After stenciling, a component is placed on the stenciled PCB, preferably using the optical alignment assembly 53 together with a suitable pick-up device, such as a vacuum pick- up device. The vacuum pick-up device may be mounted on the arm on which the stencil 35 is mounted. The PCB and component are then preferably heated, such as in an oven, to join the component to the PCB by means of the stenciled pattern. The BGA 2000 or BGA 3000 Systems, available from OK Industries, USA World Headquarters, 4 Executive Plaza,

Yonkers, New York 10701, are illustrative of rework apparatus having features which are suitable for use in connection with the present invention.

When the stencil 35 is lowered onto the PCB 27, any lack of coplanarity between the stencil and the PCB is compensated for by the ability of the stencil to pivot about the pivot point 45. A clamp, preferably a knobbed set screw 57 extending through an internally threaded opening 59 in the socket 45, is preferably provided to lock the stencil 35 in a proper coplanar relationship with the PCB 27 to minimize any tendency of the stencil to move during application of solder, which is ordinarily done manually by means of a metal squeegee (not shown). An end 61 of the set screw 57 preferably contacts a surface 63 of the ball 47 to lock the ball relative to the socket 49.

The arm 37 may support the stencil 35 at multiple, such as two, attachment points 65 or, as seen in FIG. 5, an arm 137 may support a stencil 35 at a single attachment point 165.

The stenciling apparatus 133 shown in FIG. 5 is a more manual embodiment of the invention, and may be preferable for smaller stenciling operations, or operations to be performed on more irregular surfaces than are conveniently handled using an apparatus such as is shown in FIGS. 1 and 2. The single arm 137 facilitates access to the stencil 35, which may be more difficult as the number of attachment points 65 (FIGS. 1 and 2) increases. The stenciling apparatus 133 is preferably part of an apparatus including a frame member 123 having a rigid frame portion 125 and an articulatable arm 131 to which a joint 41 is attached. The stenciling apparatus 133 is substantially identical to the stenciling apparatus 33.

A method for solder stenciling on a workpiece such as a PCB 27 according to the present invention will be described with reference to FIGS. 1 and 2. According to the method, the stencil 35 is aligned relative to a position on the PCB 27, preferably by using an optical alignment assembly 53 and a drive assembly 51, or, if preferred, manually. The stencil 35 is preferably aligned relative to the workpiece 27 by moving the articulatable arm 31 to which the stencil is attached relative to the fixed main frame 25.

Planarity of the stencil 35 is adjusted by pivoting the stencil about the pivot point 45 such that the stencil and the PCB are coplanar. After adjusting planarity, the stencil 35 is locked in a coplanar position, such as by a clamp such as a set screw 57. Solder is applied to

the PCB 27 through the stencil 35, such as by manually applying the solder with a squeegee.

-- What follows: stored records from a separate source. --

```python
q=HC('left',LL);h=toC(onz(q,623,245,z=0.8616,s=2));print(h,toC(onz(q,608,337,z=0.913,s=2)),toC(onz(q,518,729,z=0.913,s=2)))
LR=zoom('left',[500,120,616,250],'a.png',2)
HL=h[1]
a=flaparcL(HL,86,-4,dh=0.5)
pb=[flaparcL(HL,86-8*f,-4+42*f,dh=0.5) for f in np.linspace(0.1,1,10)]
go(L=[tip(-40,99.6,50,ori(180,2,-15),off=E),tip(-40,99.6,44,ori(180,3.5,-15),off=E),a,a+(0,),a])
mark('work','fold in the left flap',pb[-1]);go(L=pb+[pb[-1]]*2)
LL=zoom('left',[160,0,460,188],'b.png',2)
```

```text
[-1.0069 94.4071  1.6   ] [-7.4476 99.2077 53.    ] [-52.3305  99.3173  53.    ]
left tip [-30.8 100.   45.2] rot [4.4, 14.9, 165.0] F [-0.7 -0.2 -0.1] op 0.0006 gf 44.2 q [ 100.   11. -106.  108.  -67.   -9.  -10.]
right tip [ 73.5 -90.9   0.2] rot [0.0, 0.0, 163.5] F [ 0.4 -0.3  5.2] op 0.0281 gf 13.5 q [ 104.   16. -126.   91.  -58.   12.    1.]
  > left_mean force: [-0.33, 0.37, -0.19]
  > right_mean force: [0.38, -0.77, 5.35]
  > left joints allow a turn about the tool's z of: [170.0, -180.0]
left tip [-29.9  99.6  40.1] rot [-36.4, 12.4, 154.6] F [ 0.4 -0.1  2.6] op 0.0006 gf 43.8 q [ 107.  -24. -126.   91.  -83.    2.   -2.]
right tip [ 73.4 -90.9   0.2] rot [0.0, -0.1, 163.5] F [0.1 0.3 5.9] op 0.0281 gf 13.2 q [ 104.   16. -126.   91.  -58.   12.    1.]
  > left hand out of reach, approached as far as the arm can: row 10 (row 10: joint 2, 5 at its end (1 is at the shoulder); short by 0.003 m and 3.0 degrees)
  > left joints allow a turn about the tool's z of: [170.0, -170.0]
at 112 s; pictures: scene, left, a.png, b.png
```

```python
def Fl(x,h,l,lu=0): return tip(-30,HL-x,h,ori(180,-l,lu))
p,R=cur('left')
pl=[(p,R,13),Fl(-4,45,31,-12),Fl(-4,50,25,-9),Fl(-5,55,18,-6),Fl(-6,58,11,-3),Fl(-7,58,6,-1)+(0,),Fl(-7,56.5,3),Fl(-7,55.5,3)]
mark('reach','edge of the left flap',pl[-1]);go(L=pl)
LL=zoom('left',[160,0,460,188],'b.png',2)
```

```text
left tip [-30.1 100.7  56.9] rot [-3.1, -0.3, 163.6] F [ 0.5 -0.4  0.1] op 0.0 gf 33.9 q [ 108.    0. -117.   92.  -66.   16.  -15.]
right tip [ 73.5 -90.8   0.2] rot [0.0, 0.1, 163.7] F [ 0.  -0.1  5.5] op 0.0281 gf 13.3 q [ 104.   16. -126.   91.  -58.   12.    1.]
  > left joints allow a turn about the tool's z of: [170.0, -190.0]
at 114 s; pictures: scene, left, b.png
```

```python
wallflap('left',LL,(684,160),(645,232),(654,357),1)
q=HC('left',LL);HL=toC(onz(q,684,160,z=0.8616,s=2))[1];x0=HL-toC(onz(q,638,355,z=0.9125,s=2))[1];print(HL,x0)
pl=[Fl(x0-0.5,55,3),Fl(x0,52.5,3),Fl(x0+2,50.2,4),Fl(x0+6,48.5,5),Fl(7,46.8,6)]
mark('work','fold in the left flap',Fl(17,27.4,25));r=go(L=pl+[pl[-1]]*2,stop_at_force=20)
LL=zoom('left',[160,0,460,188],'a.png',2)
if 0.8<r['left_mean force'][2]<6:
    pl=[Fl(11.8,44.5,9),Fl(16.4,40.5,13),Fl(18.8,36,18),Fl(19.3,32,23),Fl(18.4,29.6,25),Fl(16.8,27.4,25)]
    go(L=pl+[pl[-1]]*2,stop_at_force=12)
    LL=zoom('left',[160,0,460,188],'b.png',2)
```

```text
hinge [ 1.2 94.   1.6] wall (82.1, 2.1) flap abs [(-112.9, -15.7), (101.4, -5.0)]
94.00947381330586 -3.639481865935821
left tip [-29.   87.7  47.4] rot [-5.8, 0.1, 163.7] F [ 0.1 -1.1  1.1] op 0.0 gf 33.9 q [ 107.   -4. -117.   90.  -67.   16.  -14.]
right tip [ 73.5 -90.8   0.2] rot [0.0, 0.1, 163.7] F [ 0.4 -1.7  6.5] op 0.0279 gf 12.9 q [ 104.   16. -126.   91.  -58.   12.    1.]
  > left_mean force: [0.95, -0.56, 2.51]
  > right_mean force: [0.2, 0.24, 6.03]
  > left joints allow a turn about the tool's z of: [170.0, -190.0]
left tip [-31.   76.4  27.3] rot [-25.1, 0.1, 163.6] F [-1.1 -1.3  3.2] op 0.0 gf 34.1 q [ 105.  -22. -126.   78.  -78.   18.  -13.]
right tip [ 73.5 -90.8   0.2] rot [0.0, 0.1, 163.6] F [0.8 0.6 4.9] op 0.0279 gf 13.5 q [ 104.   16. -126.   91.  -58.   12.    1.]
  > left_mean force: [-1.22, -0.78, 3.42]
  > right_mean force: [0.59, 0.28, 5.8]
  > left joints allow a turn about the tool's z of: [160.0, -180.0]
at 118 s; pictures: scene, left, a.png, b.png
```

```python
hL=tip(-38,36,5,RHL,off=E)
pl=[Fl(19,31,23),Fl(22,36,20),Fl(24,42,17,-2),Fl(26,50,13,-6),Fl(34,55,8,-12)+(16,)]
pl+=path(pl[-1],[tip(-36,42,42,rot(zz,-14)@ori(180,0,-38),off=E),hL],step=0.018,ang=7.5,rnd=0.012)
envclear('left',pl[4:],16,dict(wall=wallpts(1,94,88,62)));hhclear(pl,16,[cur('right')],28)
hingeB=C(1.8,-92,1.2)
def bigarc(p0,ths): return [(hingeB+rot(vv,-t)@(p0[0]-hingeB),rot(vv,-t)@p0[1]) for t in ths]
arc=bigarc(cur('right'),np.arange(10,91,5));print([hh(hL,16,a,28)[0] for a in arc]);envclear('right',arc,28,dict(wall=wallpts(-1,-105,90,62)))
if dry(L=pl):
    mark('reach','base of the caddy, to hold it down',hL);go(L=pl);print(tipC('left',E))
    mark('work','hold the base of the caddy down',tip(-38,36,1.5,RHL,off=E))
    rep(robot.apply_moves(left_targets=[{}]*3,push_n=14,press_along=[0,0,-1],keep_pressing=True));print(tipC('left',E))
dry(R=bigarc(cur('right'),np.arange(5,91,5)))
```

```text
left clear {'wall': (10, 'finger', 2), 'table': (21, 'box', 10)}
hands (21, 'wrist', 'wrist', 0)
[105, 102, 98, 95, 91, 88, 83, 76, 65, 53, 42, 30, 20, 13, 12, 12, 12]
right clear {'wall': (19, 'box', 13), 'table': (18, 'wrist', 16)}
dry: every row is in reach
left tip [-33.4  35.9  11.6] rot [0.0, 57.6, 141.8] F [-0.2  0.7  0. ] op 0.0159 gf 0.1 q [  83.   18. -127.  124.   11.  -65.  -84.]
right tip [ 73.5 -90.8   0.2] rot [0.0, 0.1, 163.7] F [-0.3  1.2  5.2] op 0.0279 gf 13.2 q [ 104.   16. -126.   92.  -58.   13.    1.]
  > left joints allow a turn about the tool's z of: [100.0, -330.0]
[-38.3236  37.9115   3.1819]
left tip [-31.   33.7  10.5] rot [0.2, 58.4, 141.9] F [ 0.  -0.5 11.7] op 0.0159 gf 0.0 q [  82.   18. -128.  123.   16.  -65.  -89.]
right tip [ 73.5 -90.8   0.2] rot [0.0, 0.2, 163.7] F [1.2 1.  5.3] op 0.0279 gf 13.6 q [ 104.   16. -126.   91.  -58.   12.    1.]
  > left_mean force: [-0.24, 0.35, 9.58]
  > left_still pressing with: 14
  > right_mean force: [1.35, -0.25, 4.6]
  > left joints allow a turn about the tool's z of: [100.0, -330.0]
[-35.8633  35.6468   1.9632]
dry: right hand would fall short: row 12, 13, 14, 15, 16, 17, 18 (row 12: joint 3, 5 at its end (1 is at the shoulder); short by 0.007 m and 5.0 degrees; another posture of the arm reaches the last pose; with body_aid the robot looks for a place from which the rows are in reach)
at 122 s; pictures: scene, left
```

The stencil 35 is removed from the PCB 27, preferably by being raised by the drive assembly 51.

It is, of course, possible to embody the invention in specific forms other than those described above without departing from the spirit of the present invention. The embodiments shown are merely illustrative and should not be considered restrictive in any way. The scope of the present invention is given in the appended claims, rather than the preceding description, and all variations and equivalents which fall within the range of the claims are intended to be embraced therein.